Last night, I discovered there were rooms in my parents’ house I had never been in before. When I arrived at the house around eight o’clock, the sky turned an eerie shade of milky orange-gray, the dust particles suspended in mid-air becoming visible and thickening the atmosphere so that the house appeared to loom somewhere far off in the distance. I stood for a moment on the concrete driveway, once familiar, that had become almost luminescent, its newfound aura repelling any traces of dirt or gasoline or leaves. My Nissan looked strangely out of place parked next to it, like a Coca-Cola can in the ruins of Machu Picchu. But I remembered a time not so many years before when I had just turned sixteen and my old Volkswagen Rabbit, a hand-me-down from my parents, had leaked oil all over it. The spot had been distinctive, shaped roughly like a cloud, and I had joked with my parents that I could read the oil stains like tea leaves. They had smiled indulgently.

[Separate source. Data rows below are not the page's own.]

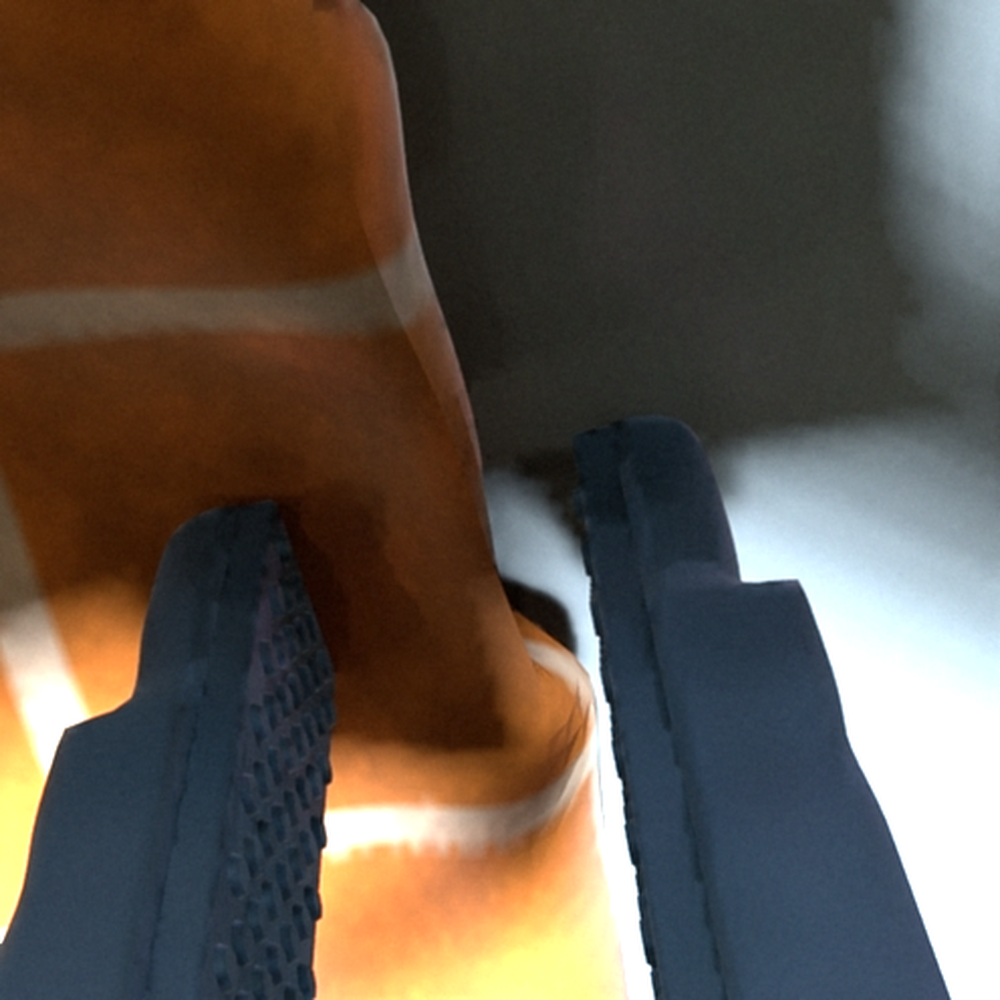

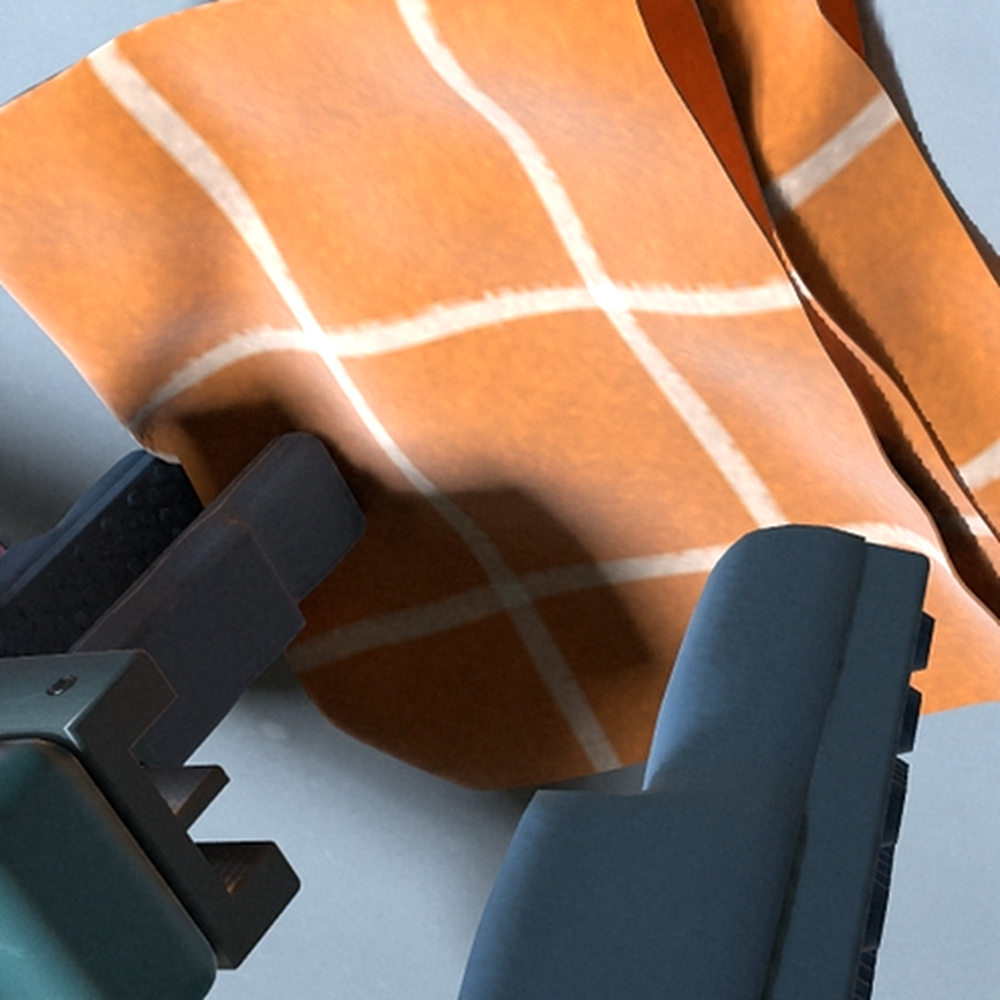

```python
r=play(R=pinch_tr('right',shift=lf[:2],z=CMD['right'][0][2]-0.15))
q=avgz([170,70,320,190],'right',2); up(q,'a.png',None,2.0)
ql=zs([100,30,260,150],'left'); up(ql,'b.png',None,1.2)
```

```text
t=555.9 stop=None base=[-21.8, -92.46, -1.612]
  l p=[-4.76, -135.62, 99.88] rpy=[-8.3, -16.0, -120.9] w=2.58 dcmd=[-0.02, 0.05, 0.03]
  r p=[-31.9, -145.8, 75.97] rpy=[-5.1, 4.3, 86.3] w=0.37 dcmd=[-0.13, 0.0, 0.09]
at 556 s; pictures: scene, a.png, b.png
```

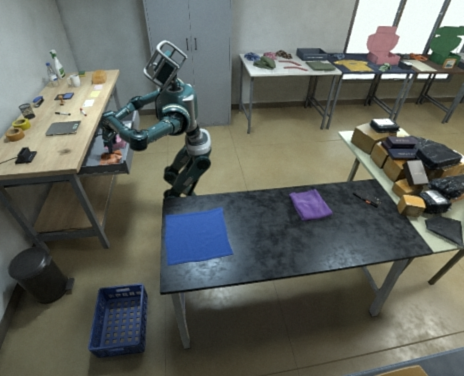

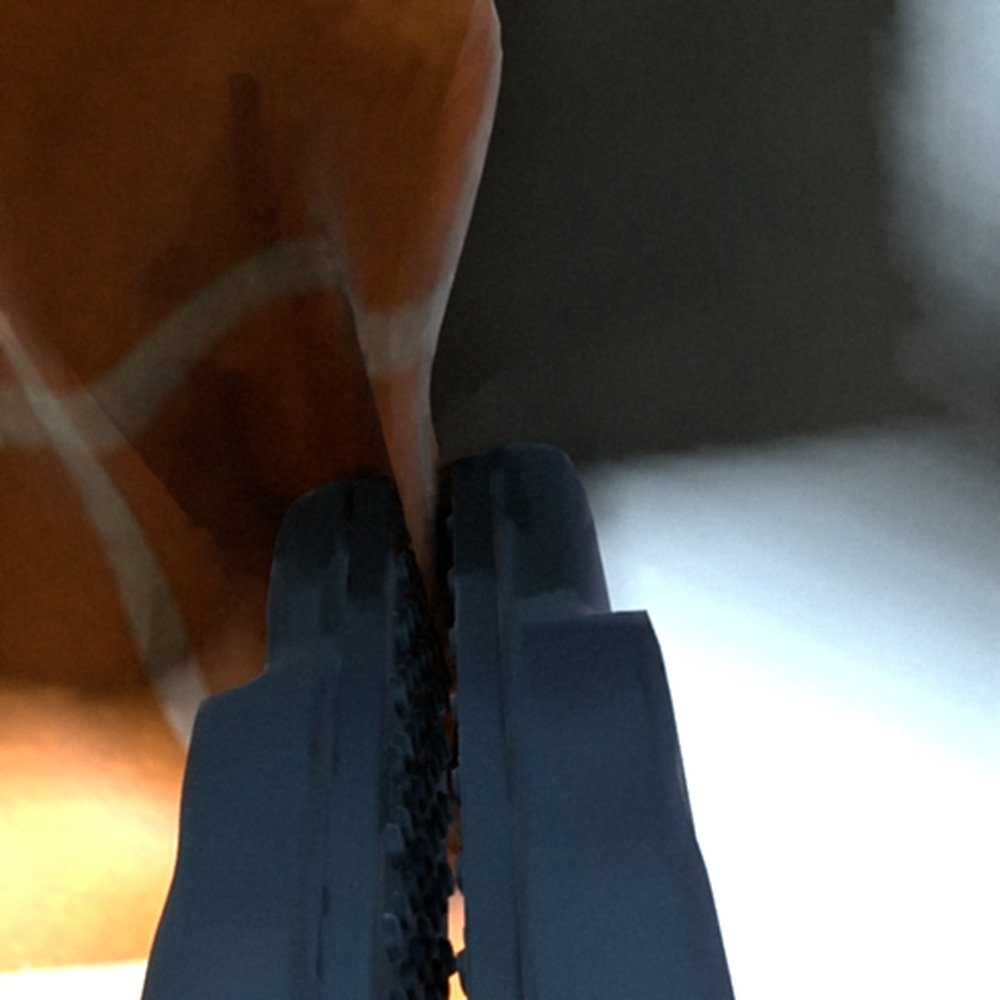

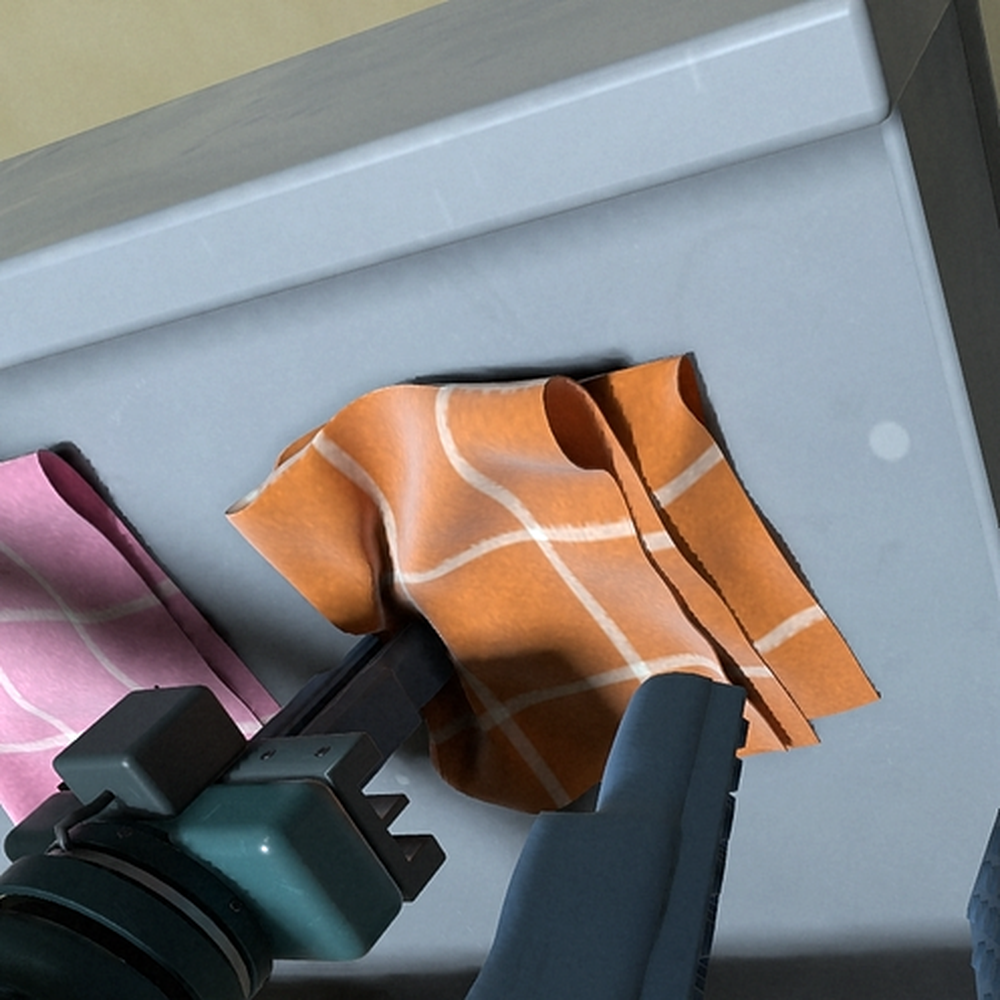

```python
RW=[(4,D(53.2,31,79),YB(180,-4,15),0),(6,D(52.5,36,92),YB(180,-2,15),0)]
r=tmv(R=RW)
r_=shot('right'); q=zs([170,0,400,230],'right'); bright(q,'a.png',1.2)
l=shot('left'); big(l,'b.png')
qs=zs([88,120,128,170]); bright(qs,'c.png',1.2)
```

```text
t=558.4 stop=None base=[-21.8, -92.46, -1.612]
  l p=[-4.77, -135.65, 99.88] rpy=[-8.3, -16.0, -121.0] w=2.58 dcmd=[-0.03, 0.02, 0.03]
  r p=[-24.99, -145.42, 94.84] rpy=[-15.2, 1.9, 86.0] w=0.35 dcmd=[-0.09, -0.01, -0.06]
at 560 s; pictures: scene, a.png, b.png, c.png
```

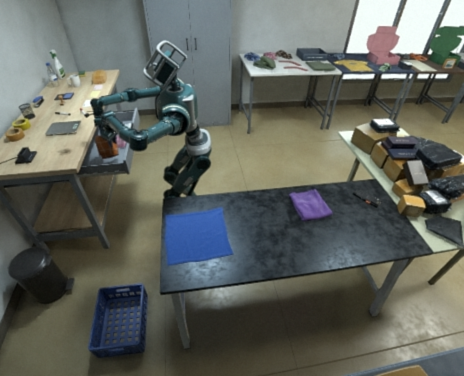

As I headed up toward their door, I began to feel clairvoyant, suspecting no one was home. Still, I rang the bell and flashed the peace sign, our universal greeting used since I was four years old. If they were home, they would see me on the camera. And even if they weren’t, they could see me on the app. I hadn’t told them I was coming for a visit; I had wanted to surprise them, something that wasn’t easy today in the world of constant contact. When they didn’t answer, I whipped out my phone and checked my social media, finding no new messages from them, no status updates, no indication of where they were or what they might be doing. I messaged Mom: hey, I’m here. Right outside. On your doorstep. When she didn’t reply, I added, I brought a cake, thinking that would remind her in case she had forgotten. It was a special day, the anniversary of when they came over here from Germany when I was only two years old. I didn’t remember the trip, but they did, and they always referred to this date as though it were a minor holiday, rather like a birthday that should be celebrated. They had said nothing about it this year, which was unusual, so I had decided to pick up the slack, to take the initiative, and plan a little party, wondering if this was what they had always wanted, maybe even expected me to do.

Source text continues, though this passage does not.